Tuesday, March 10, 2009

Young Frankenstein: The True Story

In early 1975, I was winding down what would be my last year of high school at Columbia High, a few blocks from Main Street in downtown Columbia, South Carolina. Like Atlanta before it, Columbia had been burned by Sherman's army on its march to the sea. If you had asked me at the time, I would have suggested that Sherman should have done a more thorough job.

When Young Frankenstein opened at the Miracle Theater on Main Street, my brother and I went to a Saturday matinee showing. We had seen Blazing Saddles the year before, so we knew what to expect from a Mel Brooks film. Over the next several weeks, we saw Young Frankenstein more than a dozen times. On one of those occasions I even smuggled a cassette recorder into the theater, sat way down front and got the whole thing on tape.

I cannot explain what it was about this particular movie that captured my imagination. Whatever it was, going to see it so many times and listening to the tape until I could recite the dialogue verbatim was soon no longer enough for my brother and me. We came up with the idea of writing directly to Mel Brooks, care of United Artists, of my representing myself as the president of my high school drama club and explaining how much the club wanted to perform Young Frankenstein on stage.(1) Whatever we may have expected in reply, my brother and I certainly did not expect what arrived at our address a few weeks later.

Two packages arrived from Los Angeles, California: one of them was a tube that contained a full-sized movie poster of Young Frankenstein and the other was a manila envelope containing a short letter with United Artists letterhead signed by Mel Brooks, five 8X10 glossy photographs of Gene Wilder, Peter Boyle, Teri Garr, Marty Feldman and Brooks, and a shooting script of the film, signed "Good luck! Mel Brooks".

Aside from the slight embarrassment at having misrepresented ourselves to such a famous man obviously generous enough to take the time and go to the trouble of sending two kids such a invaluable gift, my brother and I were ecstatic. We went to see the movie a few last times before it closed, feeling somewhat obliged to contribute to its box-office success. Then we used the tape I had made to match the scenes in the movie with the shooting script. We quickly discovered that there were many scenes in the script that had apparently been cut from the finished film. For example, there was an early scene in the shooting script that takes place in a lawyer's office where the will of Victor Frankenstein is read, and where pandemonium breaks out when everyone assembled there learns that the old man left everything to his grandson, Frederick. This scene is not in the film. In fact, the only thing close to it shows someone having to yank the will out of a dead man's shrivelled hands.

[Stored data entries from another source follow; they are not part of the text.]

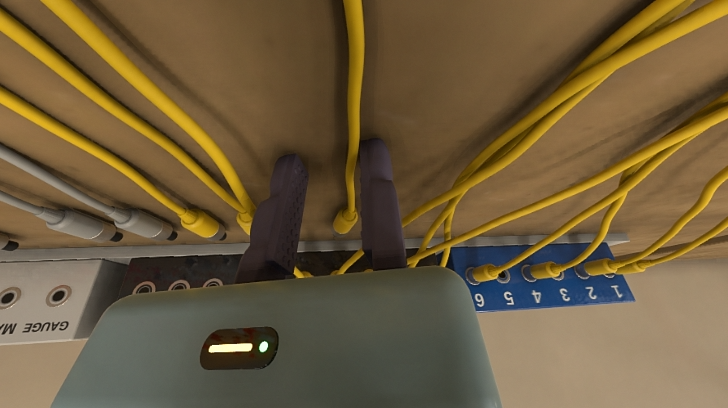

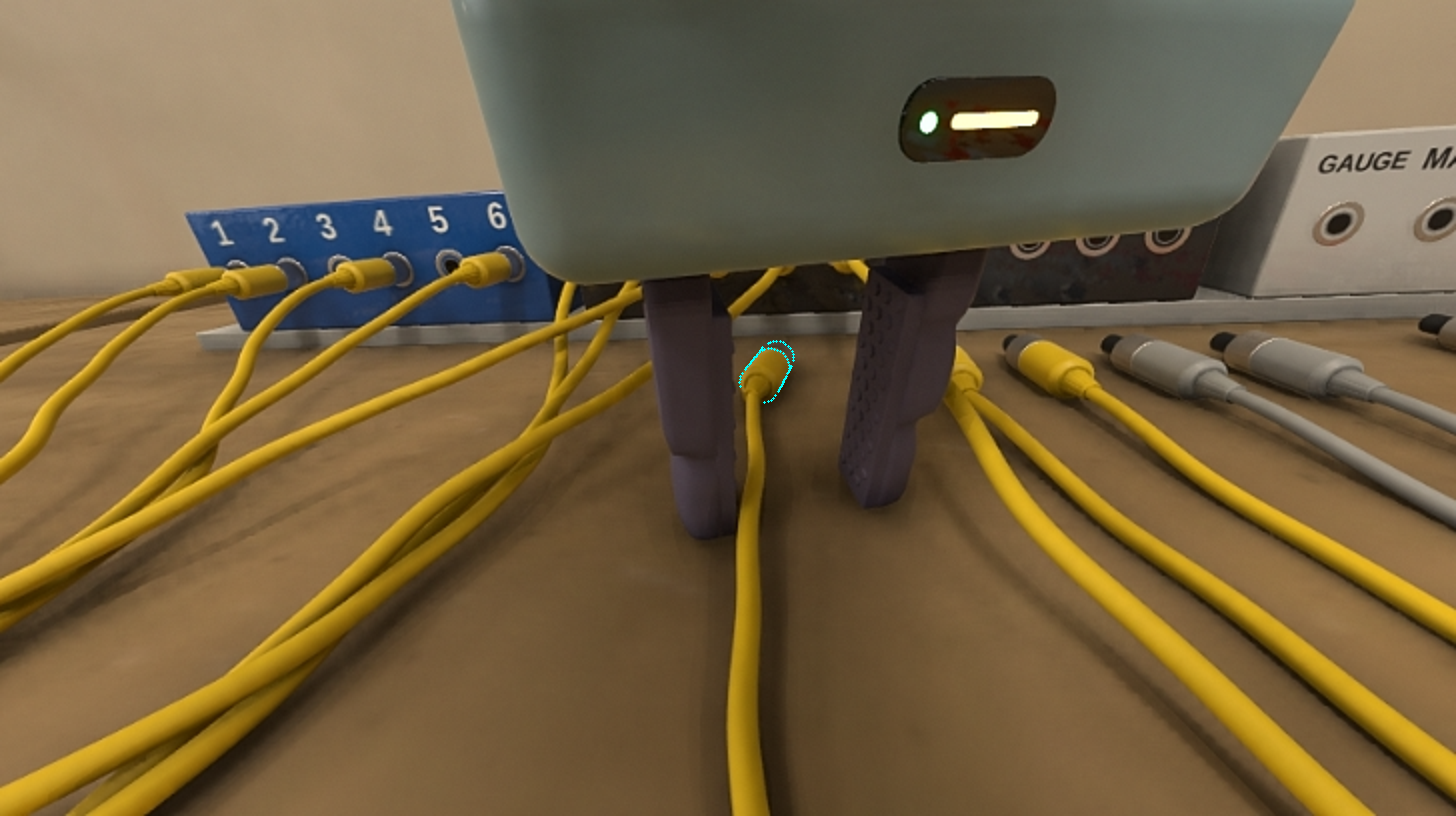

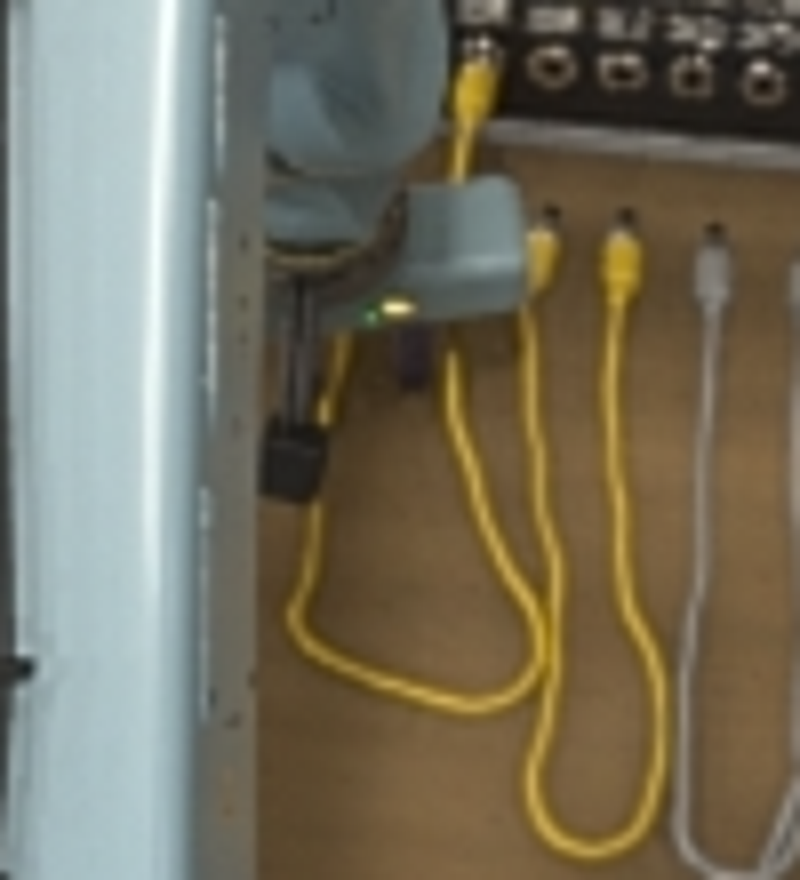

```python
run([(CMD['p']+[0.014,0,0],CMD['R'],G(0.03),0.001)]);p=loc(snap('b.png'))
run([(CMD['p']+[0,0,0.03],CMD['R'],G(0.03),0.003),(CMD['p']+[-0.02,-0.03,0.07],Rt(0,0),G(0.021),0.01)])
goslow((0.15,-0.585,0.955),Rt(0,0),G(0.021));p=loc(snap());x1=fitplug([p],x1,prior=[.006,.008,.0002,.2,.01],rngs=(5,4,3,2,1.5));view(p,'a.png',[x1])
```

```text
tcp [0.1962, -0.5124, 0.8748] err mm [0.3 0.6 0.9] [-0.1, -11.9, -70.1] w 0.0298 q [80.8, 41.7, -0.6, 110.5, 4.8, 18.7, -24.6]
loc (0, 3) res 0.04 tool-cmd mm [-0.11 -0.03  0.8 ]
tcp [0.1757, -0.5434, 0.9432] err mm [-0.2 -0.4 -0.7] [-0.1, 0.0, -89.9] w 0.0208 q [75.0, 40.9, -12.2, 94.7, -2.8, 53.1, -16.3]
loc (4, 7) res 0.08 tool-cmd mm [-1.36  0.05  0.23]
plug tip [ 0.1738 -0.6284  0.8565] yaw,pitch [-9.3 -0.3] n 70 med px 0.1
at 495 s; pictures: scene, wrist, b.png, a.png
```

Along with these inconsistencies between the script and the film, we learned something about how scripts are written, with terms like "SCENE 25. EXT. DAY". Using the script as a model, my brother and I typed a second script that contained only those scenes in the film so I could follow the recording with the revised script in front of me.

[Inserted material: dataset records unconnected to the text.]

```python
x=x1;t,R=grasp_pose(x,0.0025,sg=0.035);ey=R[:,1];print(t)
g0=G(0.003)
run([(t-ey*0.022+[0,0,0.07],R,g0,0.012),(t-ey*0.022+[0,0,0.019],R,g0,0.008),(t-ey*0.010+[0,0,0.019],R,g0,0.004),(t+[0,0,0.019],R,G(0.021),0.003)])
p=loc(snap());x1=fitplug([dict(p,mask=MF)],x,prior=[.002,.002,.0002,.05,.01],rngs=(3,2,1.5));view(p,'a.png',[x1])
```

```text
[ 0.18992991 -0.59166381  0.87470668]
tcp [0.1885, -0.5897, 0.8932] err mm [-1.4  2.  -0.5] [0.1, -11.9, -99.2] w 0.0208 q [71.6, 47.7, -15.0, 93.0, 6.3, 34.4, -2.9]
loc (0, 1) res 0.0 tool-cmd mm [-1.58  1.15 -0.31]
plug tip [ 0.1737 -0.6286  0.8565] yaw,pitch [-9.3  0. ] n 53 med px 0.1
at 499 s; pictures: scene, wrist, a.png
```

But we also learned that a script can only give one the vaguest idea of what a film will look like when it is finished, and why it is also called a screenplay, since it consists almost entirely of dialogue and non-specific technical directions. It could have been adapted easily to the stage, if my brother and I had actually been associated with a drama club. But our association with Young Frankenstein went no further.

Later that year, my family picked up sticks and we all moved to Colorado. Since I had "failed to advance" at Columbia High, I talked my mother into letting me drop out rather than have to repeat the tenth grade. Making the Dean's List twice in my first year of college a year later gave me the sneaking suspicion that high school was a complete waste of time. My brother, three years older than I, had taken possession of our Young Frankenstein material and had gone his own way. When I asked him some time later what became of it, he broke the news that he had lost it when he was in a tight spot. Since it was a time of tight spots for a few other members of my family, I was not entirely surprised, however much I was sorry that the proof of our brief association with Mel Brooks was lost.

(1) Columbia High was a zoo and I do not believe there was any such thing as a drama club.